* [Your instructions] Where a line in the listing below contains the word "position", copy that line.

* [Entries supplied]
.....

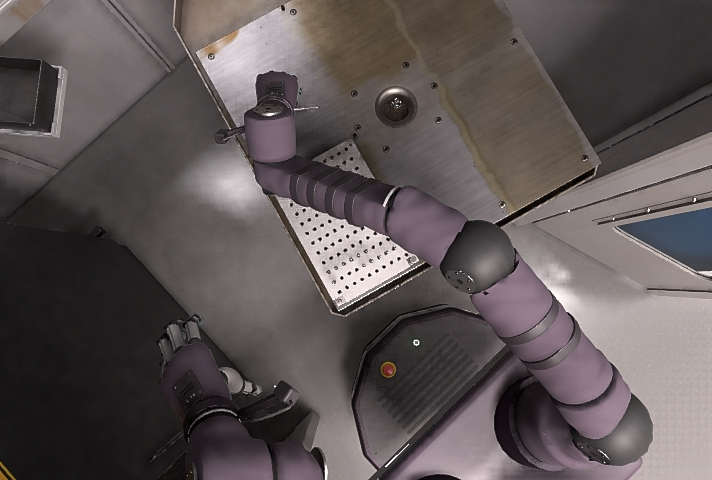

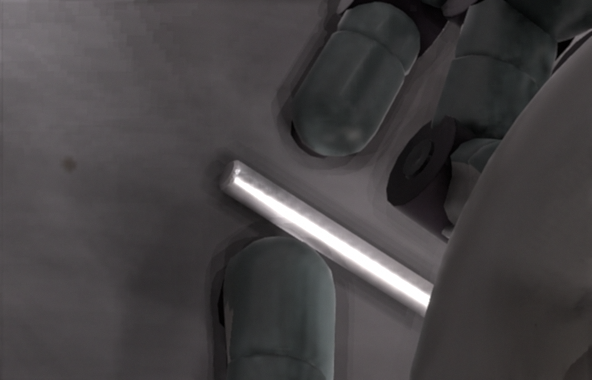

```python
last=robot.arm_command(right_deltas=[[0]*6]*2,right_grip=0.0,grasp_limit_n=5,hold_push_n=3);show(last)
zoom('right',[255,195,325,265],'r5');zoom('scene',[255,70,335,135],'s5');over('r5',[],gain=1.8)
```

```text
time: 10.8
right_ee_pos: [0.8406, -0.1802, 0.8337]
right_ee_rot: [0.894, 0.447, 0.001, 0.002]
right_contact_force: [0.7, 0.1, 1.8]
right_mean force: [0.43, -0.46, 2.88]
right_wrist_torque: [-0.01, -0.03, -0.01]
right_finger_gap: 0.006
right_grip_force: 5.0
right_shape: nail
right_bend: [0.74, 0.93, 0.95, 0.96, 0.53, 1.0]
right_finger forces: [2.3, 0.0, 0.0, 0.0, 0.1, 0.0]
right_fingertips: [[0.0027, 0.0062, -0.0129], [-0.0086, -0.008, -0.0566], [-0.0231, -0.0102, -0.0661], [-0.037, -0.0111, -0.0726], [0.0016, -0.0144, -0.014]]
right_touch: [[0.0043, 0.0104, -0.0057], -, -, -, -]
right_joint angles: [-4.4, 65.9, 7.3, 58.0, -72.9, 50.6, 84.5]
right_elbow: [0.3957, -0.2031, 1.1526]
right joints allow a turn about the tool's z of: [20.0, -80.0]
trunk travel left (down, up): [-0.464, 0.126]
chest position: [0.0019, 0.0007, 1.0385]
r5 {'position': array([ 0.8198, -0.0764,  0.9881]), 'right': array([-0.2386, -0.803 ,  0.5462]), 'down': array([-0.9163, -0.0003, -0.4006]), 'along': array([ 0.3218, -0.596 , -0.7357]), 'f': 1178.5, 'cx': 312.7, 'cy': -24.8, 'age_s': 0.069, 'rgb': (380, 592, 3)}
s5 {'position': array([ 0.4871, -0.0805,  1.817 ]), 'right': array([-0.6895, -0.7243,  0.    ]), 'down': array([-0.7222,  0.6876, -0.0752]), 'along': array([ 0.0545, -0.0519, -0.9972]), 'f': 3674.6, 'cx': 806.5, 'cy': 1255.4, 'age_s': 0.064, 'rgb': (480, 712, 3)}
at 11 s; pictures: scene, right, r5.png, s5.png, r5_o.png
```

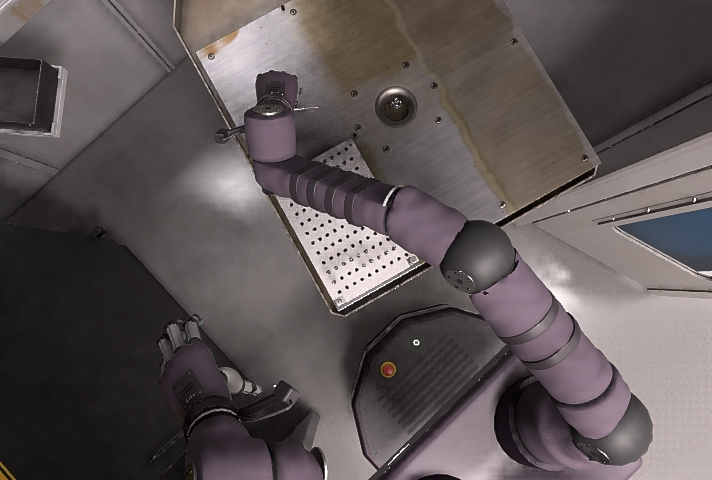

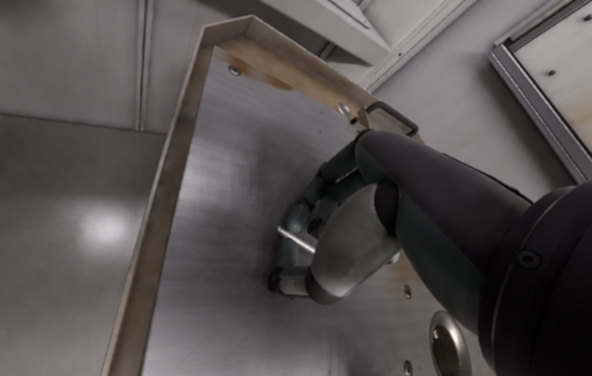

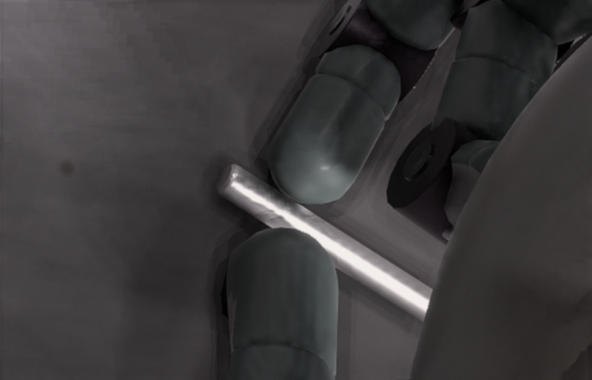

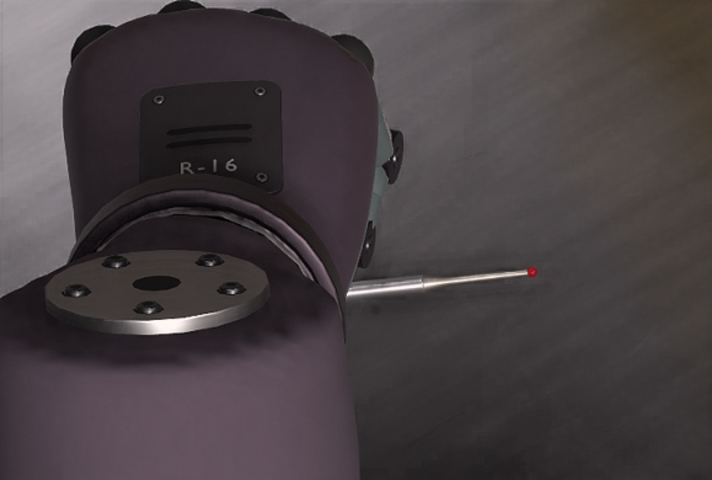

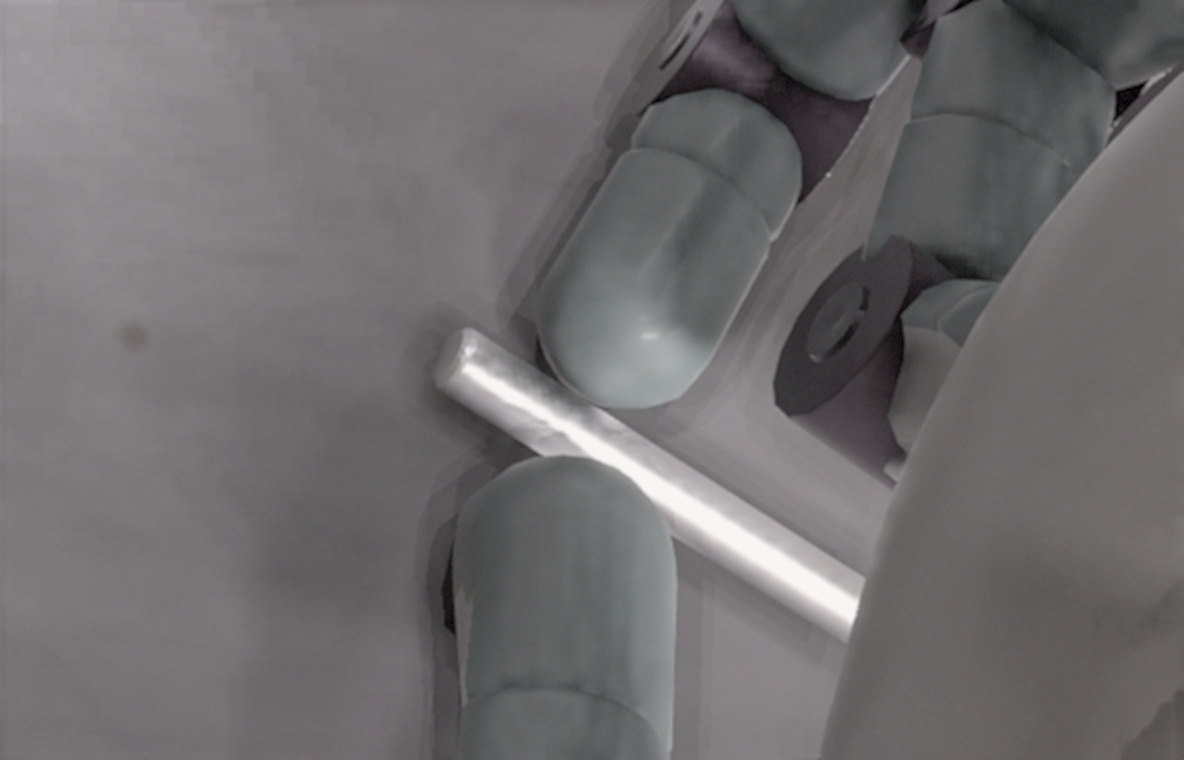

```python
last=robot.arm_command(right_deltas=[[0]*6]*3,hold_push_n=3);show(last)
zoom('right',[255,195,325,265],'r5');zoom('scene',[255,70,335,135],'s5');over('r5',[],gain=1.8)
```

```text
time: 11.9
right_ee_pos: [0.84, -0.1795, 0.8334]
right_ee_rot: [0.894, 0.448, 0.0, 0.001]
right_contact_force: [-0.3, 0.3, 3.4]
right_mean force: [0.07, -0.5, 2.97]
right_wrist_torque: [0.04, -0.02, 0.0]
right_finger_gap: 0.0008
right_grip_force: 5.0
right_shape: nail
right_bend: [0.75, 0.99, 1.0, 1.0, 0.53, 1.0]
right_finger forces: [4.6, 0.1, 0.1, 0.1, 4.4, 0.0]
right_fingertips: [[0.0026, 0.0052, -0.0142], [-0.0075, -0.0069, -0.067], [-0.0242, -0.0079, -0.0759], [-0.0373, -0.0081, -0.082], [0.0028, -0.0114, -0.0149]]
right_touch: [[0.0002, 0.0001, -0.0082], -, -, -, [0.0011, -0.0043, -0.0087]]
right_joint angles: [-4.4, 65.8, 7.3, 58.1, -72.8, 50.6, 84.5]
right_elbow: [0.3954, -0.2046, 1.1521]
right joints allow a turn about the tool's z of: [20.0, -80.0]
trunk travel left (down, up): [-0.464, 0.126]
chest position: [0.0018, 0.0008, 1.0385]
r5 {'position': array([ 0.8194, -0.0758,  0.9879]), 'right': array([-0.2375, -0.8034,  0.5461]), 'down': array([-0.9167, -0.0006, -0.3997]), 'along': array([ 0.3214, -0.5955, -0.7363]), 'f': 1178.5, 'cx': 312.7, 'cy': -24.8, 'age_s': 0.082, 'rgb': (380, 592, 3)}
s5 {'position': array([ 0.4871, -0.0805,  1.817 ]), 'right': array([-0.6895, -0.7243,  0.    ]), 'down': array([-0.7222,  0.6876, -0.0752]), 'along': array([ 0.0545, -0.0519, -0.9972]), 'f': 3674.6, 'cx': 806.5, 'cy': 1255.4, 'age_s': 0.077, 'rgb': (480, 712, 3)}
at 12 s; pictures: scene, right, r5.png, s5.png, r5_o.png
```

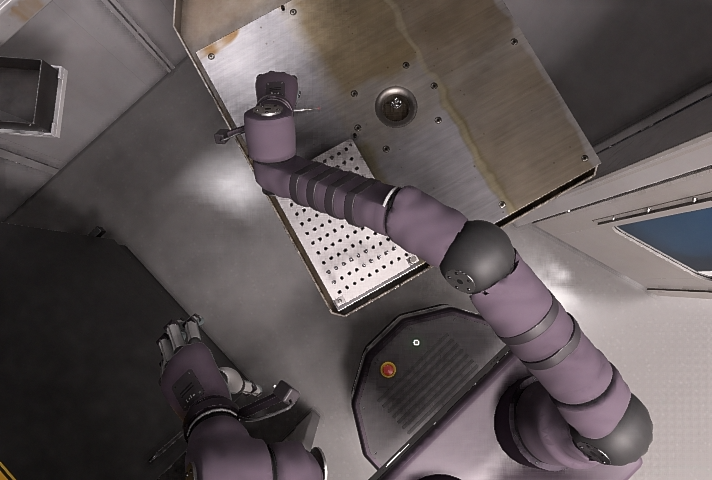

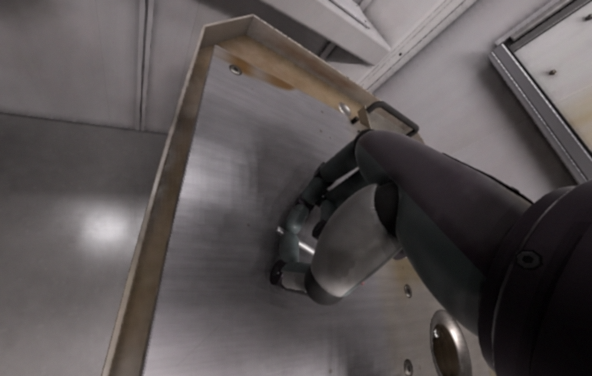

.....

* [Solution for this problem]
chest position: [0.0019, 0.0007, 1.0385]
r5 {'position': array([ 0.8198, -0.0764,  0.9881]), 'right': array([-0.2386, -0.803 ,  0.5462]), 'down': array([-0.9163, -0.0003, -0.4006]), 'along': array([ 0.3218, -0.596 , -0.7357]), 'f': 1178.5, 'cx': 312.7, 'cy': -24.8, 'age_s': 0.069, 'rgb': (380, 592, 3)}
s5 {'position': array([ 0.4871, -0.0805,  1.817 ]), 'right': array([-0.6895, -0.7243,  0.    ]), 'down': array([-0.7222,  0.6876, -0.0752]), 'along': array([ 0.0545, -0.0519, -0.9972]), 'f': 3674.6, 'cx': 806.5, 'cy': 1255.4, 'age_s': 0.064, 'rgb': (480, 712, 3)}
chest position: [0.0018, 0.0008, 1.0385]
r5 {'position': array([ 0.8194, -0.0758,  0.9879]), 'right': array([-0.2375, -0.8034,  0.5461]), 'down': array([-0.9167, -0.0006, -0.3997]), 'along': array([ 0.3214, -0.5955, -0.7363]), 'f': 1178.5, 'cx': 312.7, 'cy': -24.8, 'age_s': 0.082, 'rgb': (380, 592, 3)}
s5 {'position': array([ 0.4871, -0.0805,  1.817 ]), 'right': array([-0.6895, -0.7243,  0.    ]), 'down': array([-0.7222,  0.6876, -0.0752]), 'along': array([ 0.0545, -0.0519, -0.9972]), 'f': 3674.6, 'cx': 806.5, 'cy': 1255.4, 'age_s': 0.077, 'rgb': (480, 712, 3)}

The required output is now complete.